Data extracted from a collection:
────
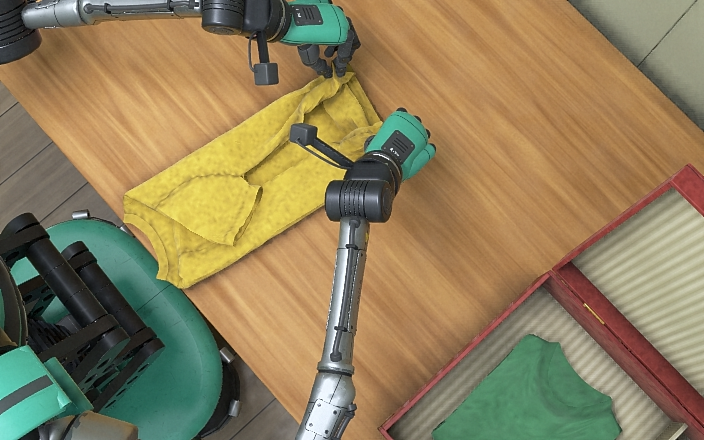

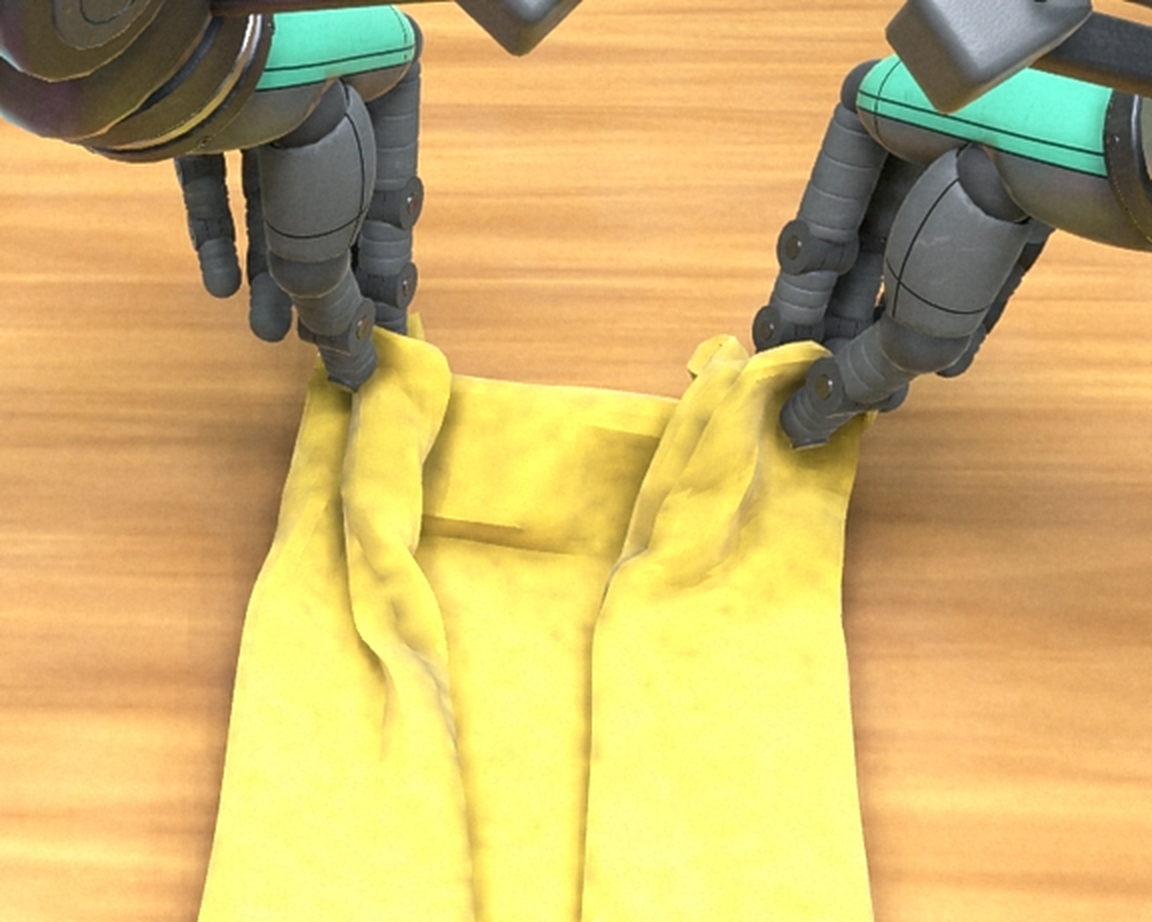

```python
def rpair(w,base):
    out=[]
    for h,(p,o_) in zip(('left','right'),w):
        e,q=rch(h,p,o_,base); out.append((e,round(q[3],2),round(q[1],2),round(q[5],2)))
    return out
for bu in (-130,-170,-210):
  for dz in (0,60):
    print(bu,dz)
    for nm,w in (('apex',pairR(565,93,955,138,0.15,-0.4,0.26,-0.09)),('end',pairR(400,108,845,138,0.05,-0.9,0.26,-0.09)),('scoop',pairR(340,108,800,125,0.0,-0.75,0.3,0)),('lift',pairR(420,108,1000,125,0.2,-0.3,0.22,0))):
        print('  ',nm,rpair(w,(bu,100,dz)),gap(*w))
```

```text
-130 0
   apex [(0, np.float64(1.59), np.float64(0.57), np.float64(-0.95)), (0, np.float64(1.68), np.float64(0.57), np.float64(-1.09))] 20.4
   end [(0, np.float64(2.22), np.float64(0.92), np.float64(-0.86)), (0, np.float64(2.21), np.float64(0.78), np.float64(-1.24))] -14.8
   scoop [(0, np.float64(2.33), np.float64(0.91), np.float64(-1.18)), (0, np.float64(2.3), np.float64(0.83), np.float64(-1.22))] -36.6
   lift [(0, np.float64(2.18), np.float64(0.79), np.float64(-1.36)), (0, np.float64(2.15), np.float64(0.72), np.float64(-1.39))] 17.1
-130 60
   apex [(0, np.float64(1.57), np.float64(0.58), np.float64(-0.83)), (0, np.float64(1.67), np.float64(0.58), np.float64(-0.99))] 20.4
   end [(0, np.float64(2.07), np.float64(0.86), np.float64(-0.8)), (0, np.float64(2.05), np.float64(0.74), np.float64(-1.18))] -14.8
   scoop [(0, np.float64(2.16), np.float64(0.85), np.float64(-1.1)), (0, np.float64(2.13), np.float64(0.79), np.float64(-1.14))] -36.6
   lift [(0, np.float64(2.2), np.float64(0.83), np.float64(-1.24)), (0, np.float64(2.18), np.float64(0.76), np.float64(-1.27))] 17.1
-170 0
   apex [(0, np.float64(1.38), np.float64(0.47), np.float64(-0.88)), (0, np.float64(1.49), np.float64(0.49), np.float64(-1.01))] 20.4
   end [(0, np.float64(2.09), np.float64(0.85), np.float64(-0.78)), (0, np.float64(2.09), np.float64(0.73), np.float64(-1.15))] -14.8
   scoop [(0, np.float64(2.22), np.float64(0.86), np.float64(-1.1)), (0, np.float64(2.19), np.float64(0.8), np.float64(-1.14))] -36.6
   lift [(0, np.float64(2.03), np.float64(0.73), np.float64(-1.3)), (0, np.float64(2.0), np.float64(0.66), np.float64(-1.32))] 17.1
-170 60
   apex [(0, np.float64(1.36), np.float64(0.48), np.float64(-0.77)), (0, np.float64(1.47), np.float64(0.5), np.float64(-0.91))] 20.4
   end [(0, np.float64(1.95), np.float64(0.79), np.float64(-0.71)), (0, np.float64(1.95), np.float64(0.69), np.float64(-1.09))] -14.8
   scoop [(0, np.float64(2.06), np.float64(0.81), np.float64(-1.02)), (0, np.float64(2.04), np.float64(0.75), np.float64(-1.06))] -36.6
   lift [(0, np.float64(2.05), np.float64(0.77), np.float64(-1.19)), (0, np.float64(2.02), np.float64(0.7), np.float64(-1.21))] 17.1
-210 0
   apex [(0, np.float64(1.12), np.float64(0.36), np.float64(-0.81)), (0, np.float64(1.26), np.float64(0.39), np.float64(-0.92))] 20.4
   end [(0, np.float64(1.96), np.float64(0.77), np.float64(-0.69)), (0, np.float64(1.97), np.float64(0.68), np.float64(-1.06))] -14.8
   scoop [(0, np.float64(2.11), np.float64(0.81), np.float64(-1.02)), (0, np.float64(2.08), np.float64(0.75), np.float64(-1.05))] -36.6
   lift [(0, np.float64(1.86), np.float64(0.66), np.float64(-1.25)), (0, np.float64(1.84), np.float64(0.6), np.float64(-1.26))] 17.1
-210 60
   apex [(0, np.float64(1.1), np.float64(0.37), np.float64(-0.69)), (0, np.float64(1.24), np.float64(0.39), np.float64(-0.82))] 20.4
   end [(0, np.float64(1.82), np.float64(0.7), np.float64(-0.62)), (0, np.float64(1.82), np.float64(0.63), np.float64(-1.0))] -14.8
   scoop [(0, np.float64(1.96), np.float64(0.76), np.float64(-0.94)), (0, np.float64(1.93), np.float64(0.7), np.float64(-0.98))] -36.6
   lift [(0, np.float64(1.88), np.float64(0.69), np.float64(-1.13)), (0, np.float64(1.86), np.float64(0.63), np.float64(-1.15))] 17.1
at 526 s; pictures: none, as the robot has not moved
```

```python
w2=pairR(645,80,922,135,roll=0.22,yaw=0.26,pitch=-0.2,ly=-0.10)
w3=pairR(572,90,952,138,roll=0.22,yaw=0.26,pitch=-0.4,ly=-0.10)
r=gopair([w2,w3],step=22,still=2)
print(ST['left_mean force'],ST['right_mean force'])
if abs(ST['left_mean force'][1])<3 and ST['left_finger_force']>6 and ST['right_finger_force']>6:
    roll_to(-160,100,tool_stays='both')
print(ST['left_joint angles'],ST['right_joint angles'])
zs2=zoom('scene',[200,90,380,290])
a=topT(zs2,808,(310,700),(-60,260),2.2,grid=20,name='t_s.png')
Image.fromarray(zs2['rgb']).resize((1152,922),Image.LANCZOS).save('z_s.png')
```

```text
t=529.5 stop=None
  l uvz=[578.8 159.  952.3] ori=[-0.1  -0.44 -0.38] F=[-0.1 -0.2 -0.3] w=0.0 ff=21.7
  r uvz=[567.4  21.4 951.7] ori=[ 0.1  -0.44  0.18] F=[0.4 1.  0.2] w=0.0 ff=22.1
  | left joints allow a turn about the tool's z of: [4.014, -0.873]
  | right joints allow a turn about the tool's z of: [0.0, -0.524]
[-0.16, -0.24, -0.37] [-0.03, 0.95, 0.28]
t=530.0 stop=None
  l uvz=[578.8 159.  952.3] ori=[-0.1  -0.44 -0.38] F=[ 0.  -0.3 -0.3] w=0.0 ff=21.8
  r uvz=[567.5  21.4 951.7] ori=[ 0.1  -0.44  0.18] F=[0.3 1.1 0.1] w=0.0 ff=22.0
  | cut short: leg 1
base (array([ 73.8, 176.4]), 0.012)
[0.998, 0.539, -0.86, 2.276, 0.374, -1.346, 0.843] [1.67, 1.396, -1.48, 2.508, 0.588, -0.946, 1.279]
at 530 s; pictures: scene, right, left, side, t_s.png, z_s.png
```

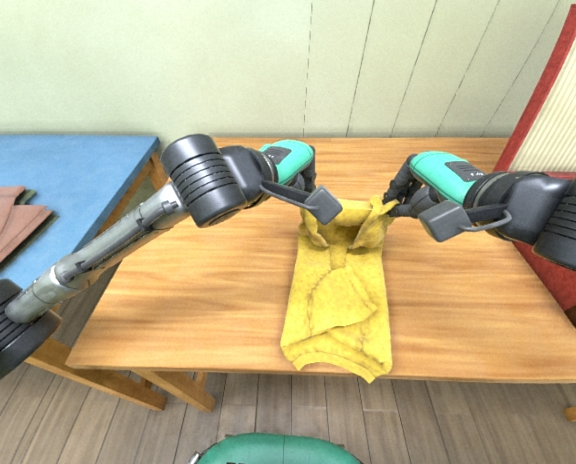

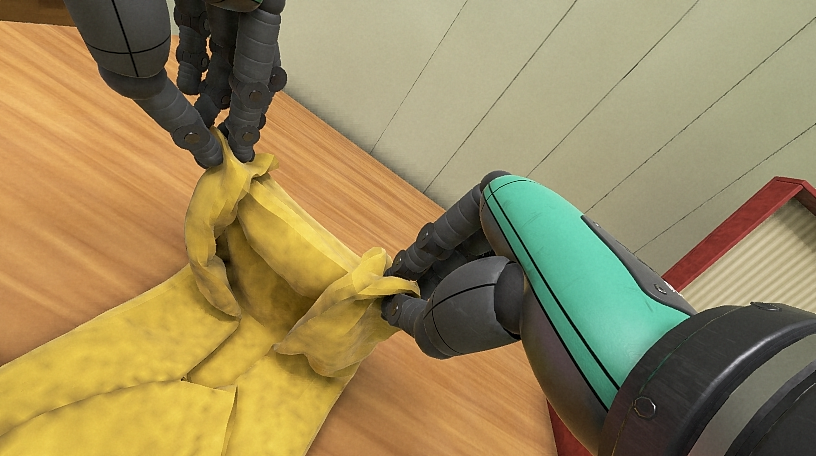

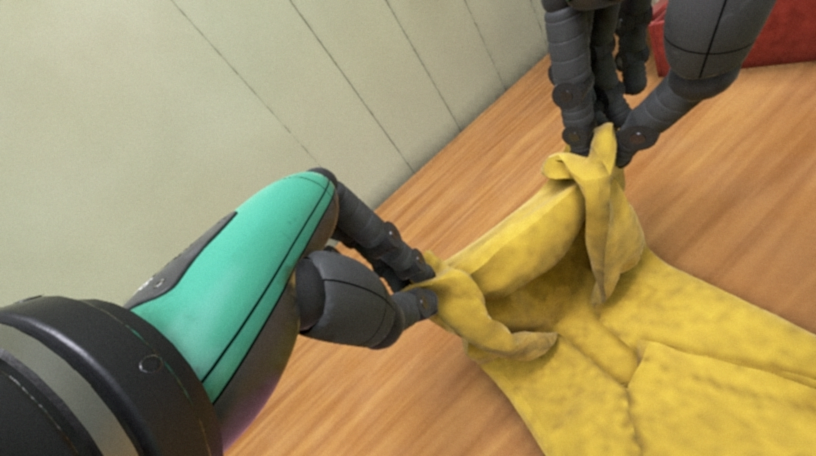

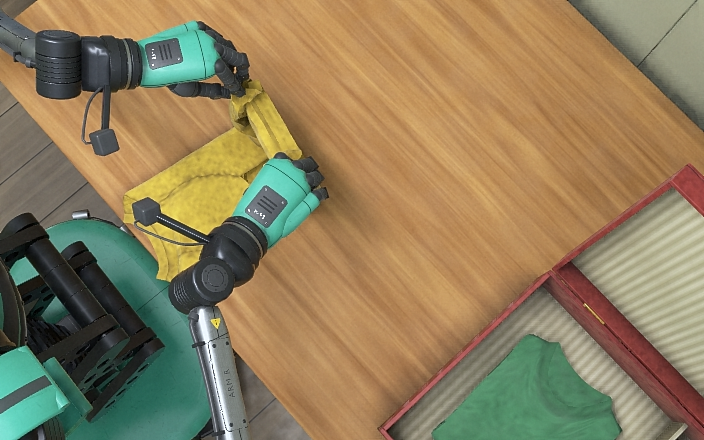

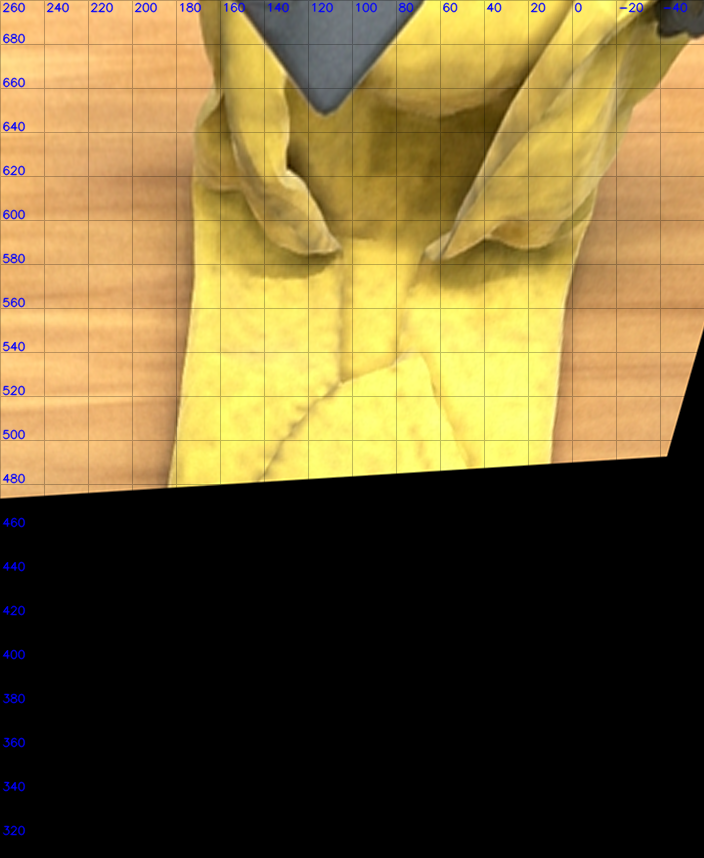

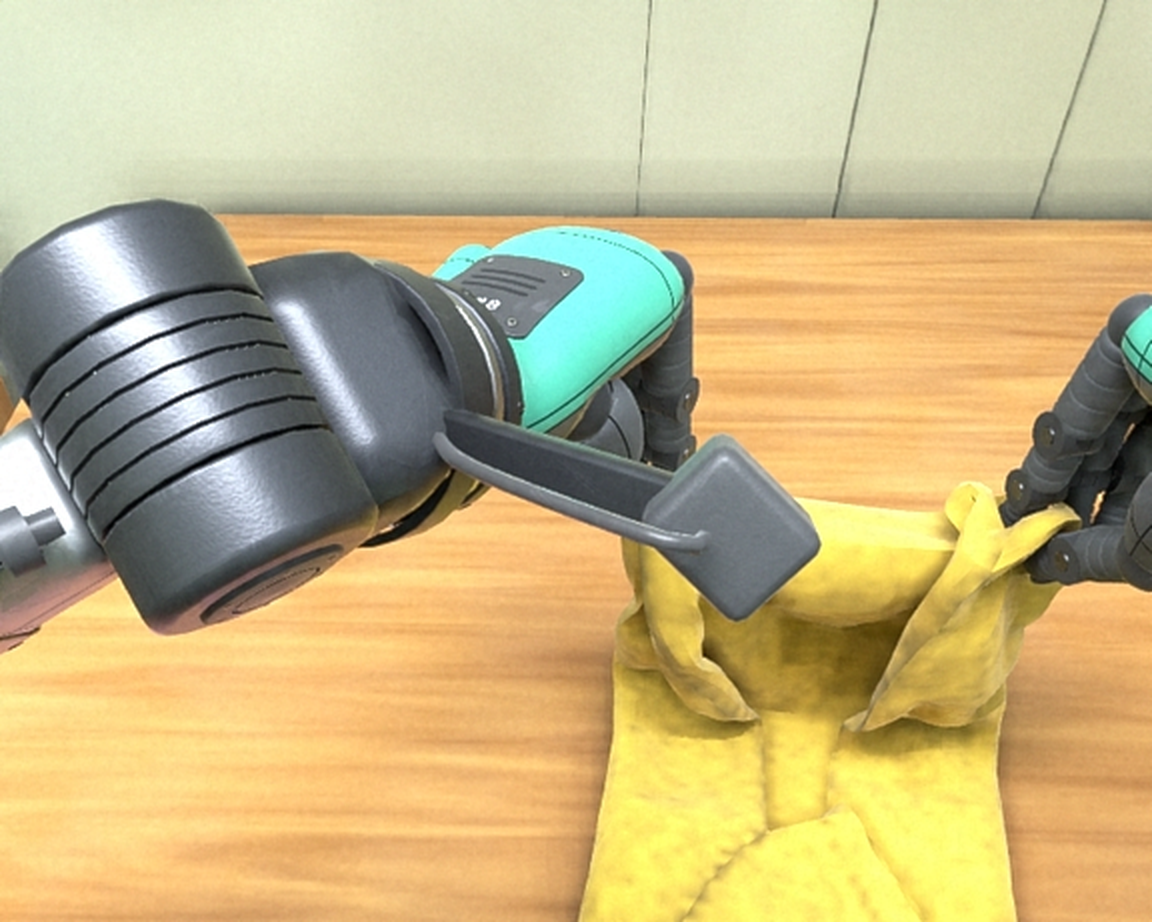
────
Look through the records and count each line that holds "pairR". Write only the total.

3